Читаем Фасциатус (Ястребиный орел и другие) полностью

Это, знаешь ли, моржевал я в тот год, когда Васька у нас с Лизой родился. Сам не знаю почему, нашло чего‑то; дурак, наверное, был. Пять утра, мороз, луна на черном небе, а я трюхаю в валенках и в ватнике к проруби, как к собственной по­гибели. Му­жики там уже свежий лед обкололи, расчистили. Влезаю я в эту черную воду, а сам думаю, мол, ну и фиг с ним, зато уж сегодня, что бы со мной ни произошло, хуже это­го уже ничего быть не может…

Так вот, короче, той осенью, до снега еще, Балашиха, конец ноября. Сплошного льда на Гущенке еще нет, но уже мороз вовсю ночью, вдоль берегов замерзает. Со­бирается в шесть утра на берегу несколько таких; хорохоримся, разогреваемся: кто на турнике подтягивается, кто с гирей корячится. Потом заскакиваем в воду по очере­ди, судорожно плаваем по пятна­дцать секунд, выскакиваем пробками на берег, лихо­радочно растираемся полотенцами и ходим браво; хорошо нам (понят­ное дело, что любому хорошо, когда из такой воды вылезет). Посматриваем, понимаешь ли, как от наших разгоряченных тел пар идет; гордимся не гордимся, но ощущаем себя…
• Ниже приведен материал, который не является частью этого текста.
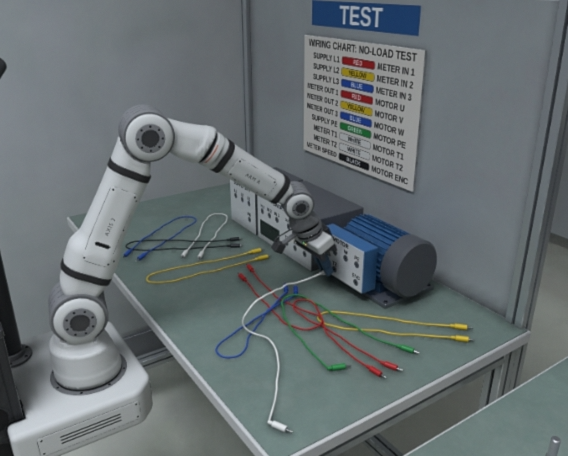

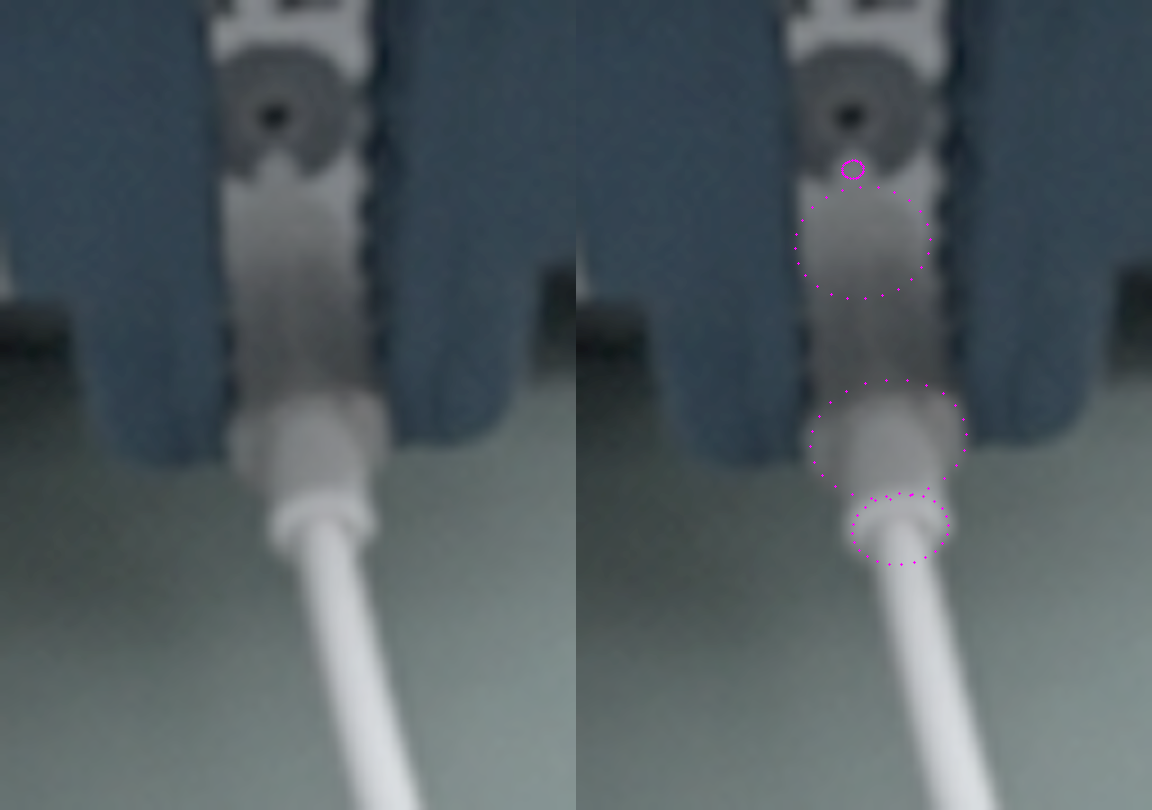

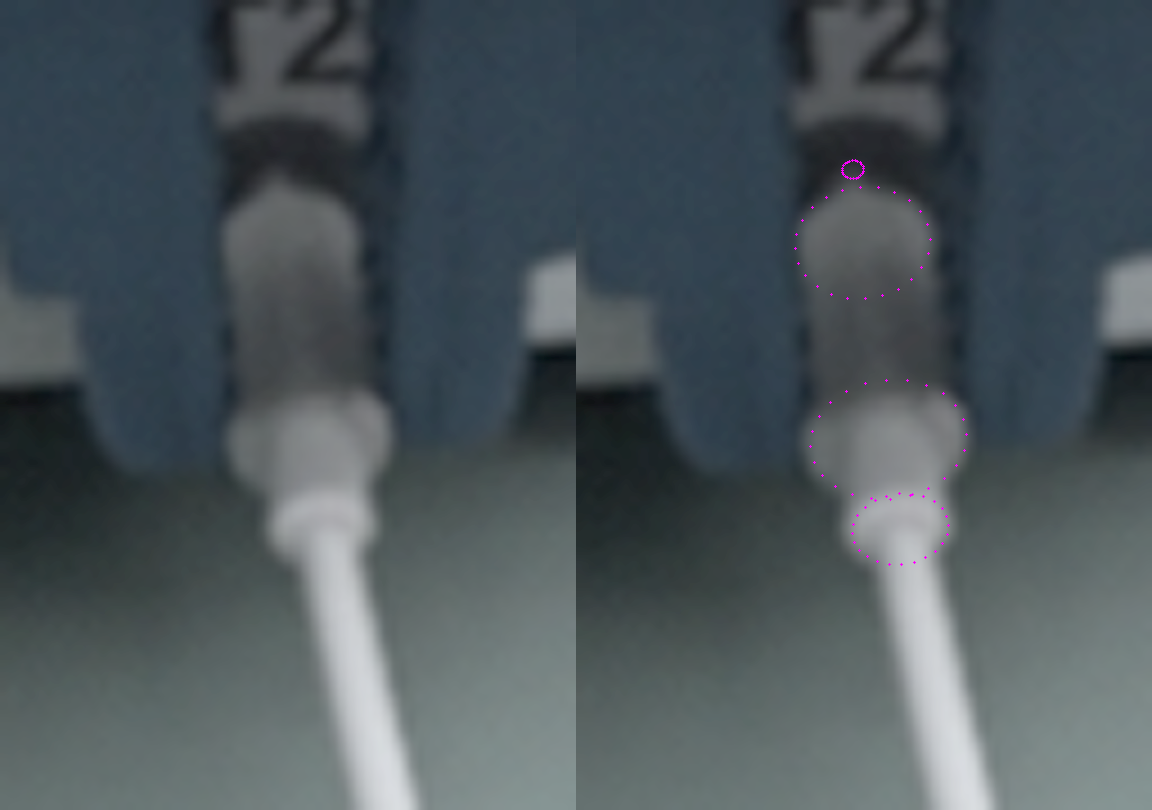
Туг и появляется этот мужичонка. Трюх–трюх, в заячьей ушанке за три рубля, в курточке какой‑то задрипанной; даже не прибегает, а просто приходит невесть откуда быстрым шагом.

― Привет, мужики! ― Начинает раздеваться. До семейных трусов. Тощий такой мужик; капля на носу висит; алкаш ал­кашом. Раздевается, значит, смотрит с недове­рием на наших жеребцов, которые тяжести тягают, потом заходит, ежась, в свинцово–неподвижную морозную воду и плывет. Уплывает к дальнему мосту, исче­зает в утренней темноте из поля зре­ния, появляется назад через пятнадцать минут… А мы смотрим на это и не верим…

Он приплывает, вылезает, ни полотенца у него, ничего. Стряхивает воду с плеч, трясет руками (мол, блин, холодно…), отворачивается к кустику, снимает свои линя­лые семейные трусы с тощего белого зада, выжимает, надевает их опять, по­том оде­вается целиком прямо на мокрое тело, напяливает свою ушанку на уши…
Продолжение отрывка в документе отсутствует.